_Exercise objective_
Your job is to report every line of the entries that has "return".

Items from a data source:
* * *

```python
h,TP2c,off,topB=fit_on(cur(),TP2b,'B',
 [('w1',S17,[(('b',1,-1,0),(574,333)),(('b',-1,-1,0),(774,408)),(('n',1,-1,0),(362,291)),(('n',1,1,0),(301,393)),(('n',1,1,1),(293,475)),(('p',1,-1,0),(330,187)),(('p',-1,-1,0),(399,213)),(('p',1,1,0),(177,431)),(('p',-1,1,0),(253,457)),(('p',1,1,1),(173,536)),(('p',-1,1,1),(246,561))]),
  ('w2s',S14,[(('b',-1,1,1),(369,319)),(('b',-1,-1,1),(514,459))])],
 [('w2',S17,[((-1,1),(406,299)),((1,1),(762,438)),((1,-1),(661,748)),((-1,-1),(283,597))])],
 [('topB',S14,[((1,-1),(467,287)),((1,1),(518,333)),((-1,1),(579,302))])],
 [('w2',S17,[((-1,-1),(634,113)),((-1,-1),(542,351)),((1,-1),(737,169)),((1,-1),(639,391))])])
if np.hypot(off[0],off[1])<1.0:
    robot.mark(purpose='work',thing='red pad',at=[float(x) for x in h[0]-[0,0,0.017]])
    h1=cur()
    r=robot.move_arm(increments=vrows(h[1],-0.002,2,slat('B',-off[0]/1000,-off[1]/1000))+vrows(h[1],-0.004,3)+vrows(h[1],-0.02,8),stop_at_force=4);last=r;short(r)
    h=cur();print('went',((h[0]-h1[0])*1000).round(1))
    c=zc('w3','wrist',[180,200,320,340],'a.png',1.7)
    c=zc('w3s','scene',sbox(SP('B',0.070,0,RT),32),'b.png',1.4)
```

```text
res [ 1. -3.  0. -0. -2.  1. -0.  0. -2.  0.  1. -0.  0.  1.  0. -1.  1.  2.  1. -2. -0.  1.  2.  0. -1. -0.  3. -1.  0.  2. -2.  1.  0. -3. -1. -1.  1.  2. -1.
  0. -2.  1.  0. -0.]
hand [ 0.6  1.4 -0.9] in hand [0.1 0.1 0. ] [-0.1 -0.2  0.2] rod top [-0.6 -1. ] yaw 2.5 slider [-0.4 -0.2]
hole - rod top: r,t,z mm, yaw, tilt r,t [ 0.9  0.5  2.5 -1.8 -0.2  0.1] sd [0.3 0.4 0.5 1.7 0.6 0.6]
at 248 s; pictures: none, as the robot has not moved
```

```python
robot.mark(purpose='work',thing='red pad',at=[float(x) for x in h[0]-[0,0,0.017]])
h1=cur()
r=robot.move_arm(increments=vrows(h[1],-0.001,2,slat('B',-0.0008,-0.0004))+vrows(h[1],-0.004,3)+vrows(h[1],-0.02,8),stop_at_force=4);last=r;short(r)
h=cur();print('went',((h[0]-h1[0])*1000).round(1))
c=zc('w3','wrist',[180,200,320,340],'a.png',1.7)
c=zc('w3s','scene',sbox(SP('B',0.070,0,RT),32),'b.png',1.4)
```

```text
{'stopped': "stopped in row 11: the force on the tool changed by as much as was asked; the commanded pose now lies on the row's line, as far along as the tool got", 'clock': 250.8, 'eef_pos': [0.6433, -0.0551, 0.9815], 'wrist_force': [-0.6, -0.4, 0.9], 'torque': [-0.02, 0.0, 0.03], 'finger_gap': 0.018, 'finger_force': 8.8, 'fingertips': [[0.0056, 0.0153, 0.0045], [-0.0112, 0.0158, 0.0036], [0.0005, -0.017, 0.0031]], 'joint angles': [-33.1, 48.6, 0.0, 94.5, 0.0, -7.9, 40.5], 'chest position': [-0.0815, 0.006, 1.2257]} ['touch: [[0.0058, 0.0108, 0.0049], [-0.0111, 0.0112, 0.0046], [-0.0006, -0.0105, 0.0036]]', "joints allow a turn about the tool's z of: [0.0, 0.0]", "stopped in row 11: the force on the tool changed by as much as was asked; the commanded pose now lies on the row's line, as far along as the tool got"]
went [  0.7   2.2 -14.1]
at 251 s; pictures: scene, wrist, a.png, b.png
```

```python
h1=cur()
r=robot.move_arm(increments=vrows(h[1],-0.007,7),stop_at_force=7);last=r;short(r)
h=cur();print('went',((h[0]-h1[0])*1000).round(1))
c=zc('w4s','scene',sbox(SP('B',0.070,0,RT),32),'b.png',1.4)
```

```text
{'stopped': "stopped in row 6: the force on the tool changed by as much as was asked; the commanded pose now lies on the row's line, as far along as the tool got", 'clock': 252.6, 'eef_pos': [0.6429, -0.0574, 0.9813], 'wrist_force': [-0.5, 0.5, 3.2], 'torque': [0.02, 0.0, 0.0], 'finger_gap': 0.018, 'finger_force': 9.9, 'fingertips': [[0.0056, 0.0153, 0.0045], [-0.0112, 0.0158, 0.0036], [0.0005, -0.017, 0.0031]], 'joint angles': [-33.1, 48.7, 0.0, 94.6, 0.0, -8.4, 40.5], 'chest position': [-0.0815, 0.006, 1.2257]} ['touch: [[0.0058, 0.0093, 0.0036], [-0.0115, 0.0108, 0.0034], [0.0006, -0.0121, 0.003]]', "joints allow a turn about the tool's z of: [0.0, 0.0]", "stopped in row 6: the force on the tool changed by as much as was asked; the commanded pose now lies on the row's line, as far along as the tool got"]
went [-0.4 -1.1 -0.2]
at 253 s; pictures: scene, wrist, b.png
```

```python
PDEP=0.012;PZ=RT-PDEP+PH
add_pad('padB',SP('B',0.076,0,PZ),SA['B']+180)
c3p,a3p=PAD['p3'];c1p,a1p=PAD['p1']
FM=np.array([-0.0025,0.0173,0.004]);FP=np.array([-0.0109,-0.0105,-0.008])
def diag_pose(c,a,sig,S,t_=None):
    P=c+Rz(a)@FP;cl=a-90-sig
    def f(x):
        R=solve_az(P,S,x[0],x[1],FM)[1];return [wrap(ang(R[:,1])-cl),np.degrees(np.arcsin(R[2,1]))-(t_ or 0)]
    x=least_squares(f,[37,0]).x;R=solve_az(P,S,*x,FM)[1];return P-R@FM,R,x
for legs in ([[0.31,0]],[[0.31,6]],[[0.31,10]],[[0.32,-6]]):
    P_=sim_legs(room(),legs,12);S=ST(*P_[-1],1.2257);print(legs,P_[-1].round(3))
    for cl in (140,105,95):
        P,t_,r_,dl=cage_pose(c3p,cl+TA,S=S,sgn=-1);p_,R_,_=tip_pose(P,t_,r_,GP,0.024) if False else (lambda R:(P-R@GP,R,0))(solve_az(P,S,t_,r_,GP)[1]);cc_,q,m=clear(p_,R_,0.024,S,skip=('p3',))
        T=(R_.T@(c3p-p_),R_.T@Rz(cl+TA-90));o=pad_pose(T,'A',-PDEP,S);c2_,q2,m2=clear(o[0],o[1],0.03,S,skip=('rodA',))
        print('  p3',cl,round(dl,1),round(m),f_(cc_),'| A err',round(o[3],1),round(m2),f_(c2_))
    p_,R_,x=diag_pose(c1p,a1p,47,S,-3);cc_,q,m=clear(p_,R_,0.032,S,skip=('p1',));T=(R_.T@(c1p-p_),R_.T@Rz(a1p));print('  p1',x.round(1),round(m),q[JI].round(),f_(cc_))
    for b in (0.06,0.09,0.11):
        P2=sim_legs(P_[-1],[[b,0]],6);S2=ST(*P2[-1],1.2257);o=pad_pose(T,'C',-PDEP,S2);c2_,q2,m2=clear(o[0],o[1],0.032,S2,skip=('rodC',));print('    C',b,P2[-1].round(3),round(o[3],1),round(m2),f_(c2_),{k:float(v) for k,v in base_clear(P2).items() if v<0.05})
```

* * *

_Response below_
        R=solve_az(P,S,x[0],x[1],FM)[1];return [wrap(ang(R[:,1])-cl),np.degrees(np.arcsin(R[2,1]))-(t_ or 0)]
    x=least_squares(f,[37,0]).x;R=solve_az(P,S,*x,FM)[1];return P-R@FM,R,x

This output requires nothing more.